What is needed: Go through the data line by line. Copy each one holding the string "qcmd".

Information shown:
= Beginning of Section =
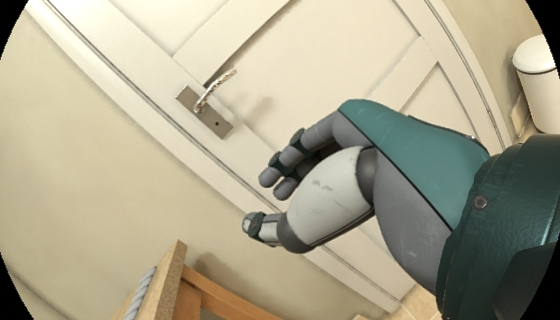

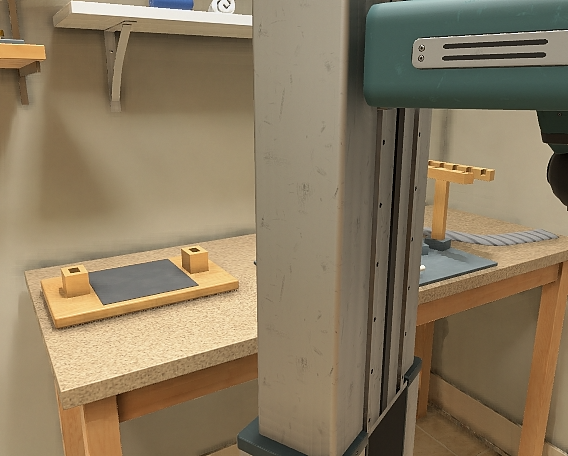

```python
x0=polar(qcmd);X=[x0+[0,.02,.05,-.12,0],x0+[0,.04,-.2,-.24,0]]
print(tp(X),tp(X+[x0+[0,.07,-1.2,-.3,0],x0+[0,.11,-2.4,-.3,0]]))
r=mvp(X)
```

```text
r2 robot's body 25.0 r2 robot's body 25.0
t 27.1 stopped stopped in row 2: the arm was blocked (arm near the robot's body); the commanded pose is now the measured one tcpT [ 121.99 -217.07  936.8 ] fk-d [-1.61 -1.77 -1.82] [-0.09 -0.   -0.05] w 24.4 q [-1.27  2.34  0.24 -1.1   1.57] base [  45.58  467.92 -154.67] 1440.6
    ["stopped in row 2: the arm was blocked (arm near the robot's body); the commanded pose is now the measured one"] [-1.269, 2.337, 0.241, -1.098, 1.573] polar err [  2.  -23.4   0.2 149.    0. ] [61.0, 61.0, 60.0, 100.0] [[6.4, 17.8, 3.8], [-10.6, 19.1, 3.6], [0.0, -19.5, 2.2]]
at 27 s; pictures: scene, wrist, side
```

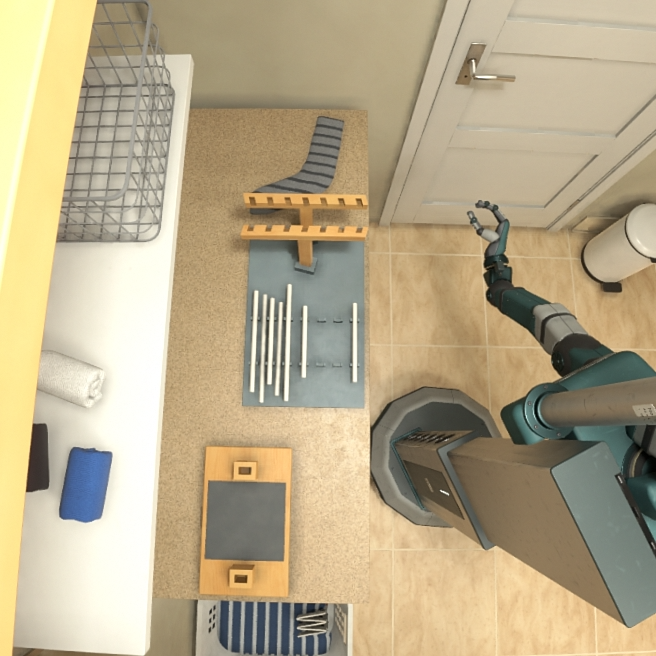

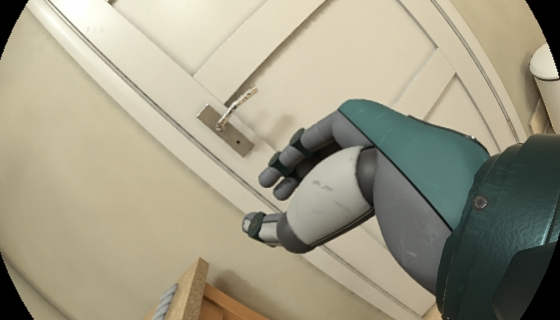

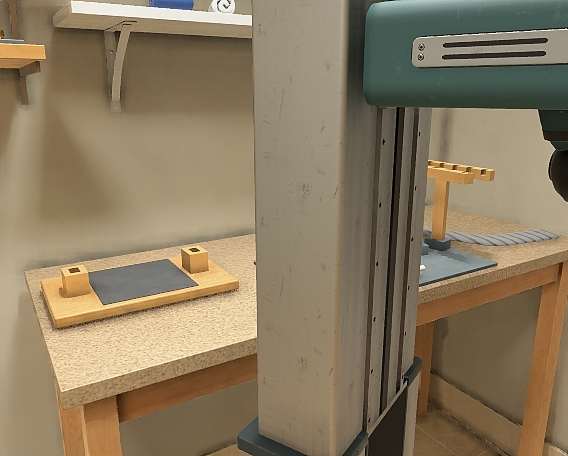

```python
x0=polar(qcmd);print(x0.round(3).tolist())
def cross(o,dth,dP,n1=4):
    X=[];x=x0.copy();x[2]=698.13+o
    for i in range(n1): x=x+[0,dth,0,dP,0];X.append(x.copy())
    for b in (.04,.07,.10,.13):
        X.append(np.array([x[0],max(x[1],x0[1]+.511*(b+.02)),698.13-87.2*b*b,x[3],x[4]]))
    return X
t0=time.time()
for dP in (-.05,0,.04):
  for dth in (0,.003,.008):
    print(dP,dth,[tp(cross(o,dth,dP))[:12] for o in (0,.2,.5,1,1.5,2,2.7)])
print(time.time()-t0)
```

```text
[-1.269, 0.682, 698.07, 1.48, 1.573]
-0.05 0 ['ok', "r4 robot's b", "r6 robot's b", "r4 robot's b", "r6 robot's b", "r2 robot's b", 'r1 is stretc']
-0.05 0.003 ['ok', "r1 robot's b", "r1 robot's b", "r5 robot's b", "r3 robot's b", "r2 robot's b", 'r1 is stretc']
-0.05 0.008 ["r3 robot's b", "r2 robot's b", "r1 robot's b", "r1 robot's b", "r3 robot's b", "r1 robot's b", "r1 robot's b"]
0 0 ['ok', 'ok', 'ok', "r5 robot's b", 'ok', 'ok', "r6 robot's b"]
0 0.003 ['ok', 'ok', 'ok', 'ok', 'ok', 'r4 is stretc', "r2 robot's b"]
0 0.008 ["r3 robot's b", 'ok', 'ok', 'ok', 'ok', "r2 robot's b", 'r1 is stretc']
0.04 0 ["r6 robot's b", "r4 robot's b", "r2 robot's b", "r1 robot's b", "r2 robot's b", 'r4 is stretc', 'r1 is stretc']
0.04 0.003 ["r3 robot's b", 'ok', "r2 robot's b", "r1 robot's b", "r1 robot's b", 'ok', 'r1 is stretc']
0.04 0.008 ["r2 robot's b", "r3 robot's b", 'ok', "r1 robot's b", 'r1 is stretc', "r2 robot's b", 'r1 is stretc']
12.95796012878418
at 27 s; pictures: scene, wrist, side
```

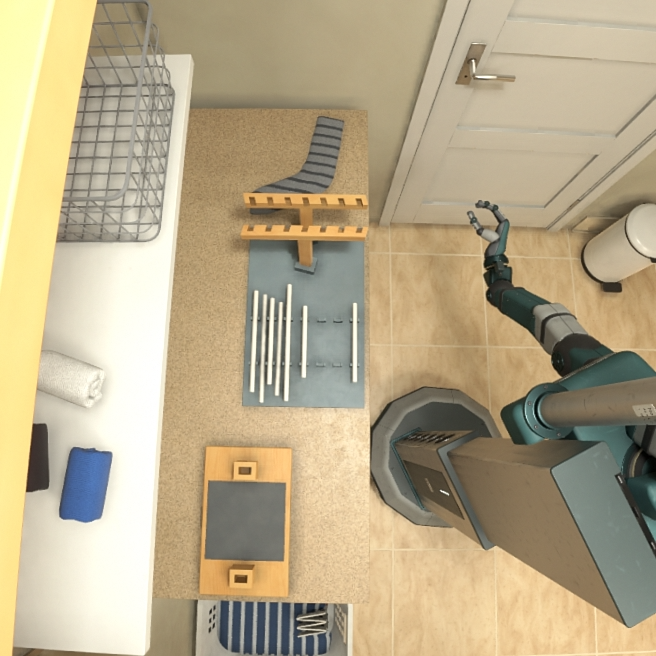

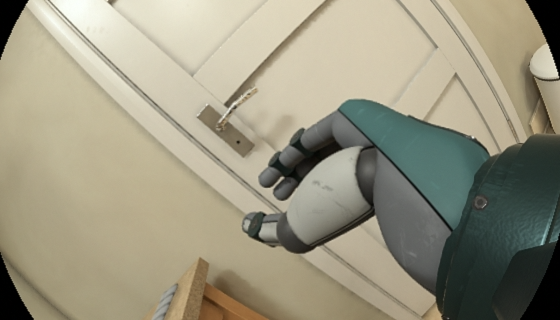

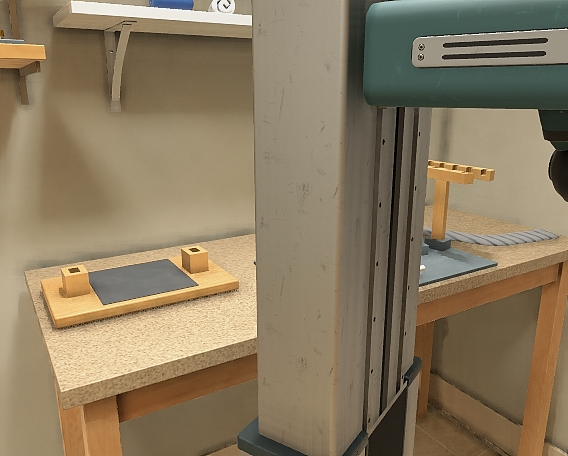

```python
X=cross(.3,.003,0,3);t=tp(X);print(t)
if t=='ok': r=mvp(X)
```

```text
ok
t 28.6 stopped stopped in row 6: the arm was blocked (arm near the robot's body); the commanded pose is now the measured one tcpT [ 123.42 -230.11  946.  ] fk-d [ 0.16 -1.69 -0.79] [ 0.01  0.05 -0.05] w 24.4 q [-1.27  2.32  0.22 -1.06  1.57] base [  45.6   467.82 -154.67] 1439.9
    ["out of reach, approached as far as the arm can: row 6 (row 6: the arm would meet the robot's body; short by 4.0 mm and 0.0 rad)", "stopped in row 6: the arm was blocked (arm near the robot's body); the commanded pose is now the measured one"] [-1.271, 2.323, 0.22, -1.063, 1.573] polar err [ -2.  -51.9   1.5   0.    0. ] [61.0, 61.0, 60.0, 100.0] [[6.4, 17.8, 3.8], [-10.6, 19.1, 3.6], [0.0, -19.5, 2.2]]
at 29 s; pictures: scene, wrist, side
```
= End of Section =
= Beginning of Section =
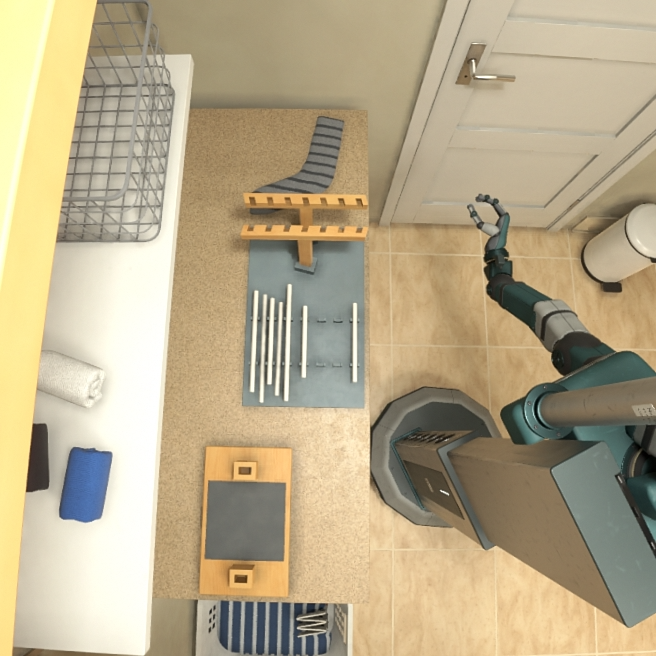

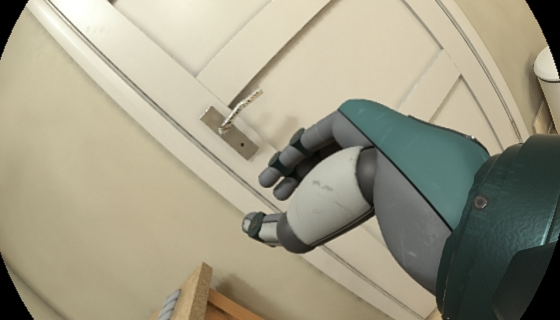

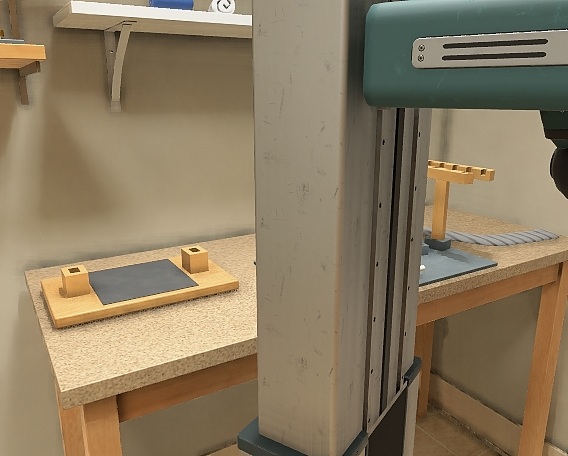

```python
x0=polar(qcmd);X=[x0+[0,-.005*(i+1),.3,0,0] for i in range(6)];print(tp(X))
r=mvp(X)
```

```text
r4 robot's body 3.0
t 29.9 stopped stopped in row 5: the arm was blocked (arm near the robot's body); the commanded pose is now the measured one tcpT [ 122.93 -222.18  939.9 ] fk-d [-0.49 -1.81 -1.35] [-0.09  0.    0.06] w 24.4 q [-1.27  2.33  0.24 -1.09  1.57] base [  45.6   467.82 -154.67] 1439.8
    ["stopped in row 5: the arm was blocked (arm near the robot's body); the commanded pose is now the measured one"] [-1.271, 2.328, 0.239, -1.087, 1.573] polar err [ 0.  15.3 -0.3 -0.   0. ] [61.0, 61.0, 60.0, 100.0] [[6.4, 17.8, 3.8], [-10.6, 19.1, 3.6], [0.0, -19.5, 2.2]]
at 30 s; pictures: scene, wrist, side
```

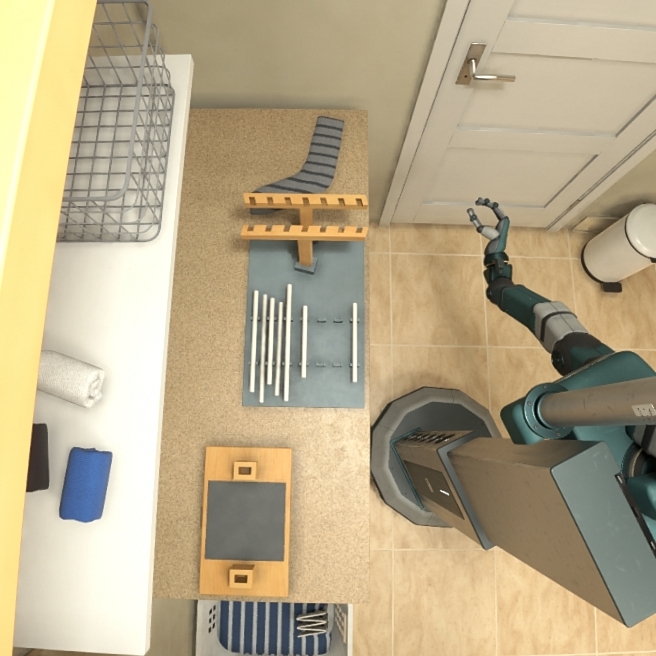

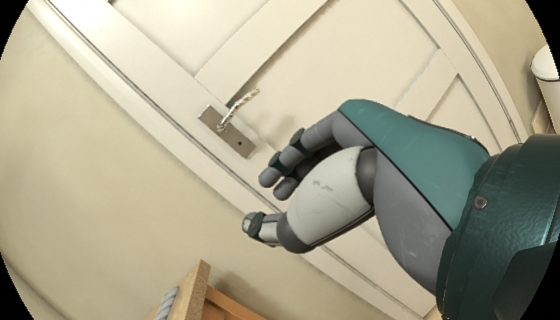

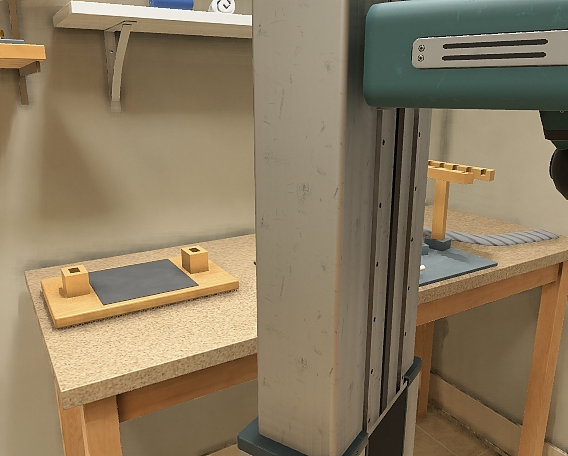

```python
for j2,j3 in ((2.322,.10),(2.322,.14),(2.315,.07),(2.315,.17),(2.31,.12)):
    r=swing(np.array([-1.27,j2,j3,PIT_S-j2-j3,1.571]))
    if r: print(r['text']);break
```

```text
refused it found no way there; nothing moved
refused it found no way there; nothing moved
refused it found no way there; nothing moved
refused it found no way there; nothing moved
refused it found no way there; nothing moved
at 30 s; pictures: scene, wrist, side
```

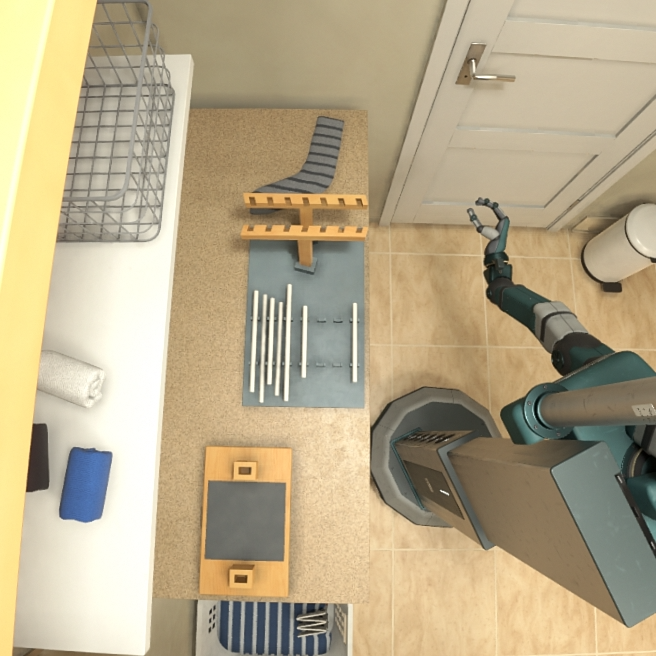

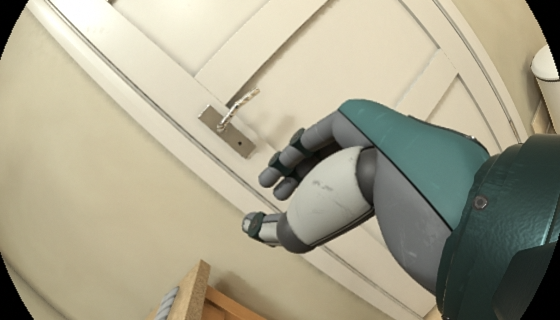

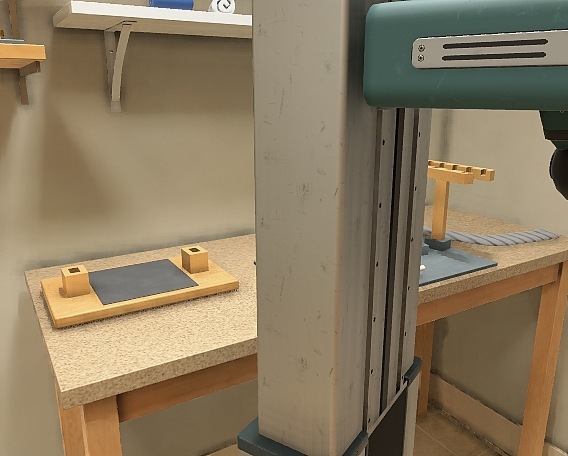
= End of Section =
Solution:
x0=polar(qcmd);X=[x0+[0,.02,.05,-.12,0],x0+[0,.04,-.2,-.24,0]]
x0=polar(qcmd);print(x0.round(3).tolist())
x0=polar(qcmd);X=[x0+[0,-.005*(i+1),.3,0,0] for i in range(6)];print(tp(X))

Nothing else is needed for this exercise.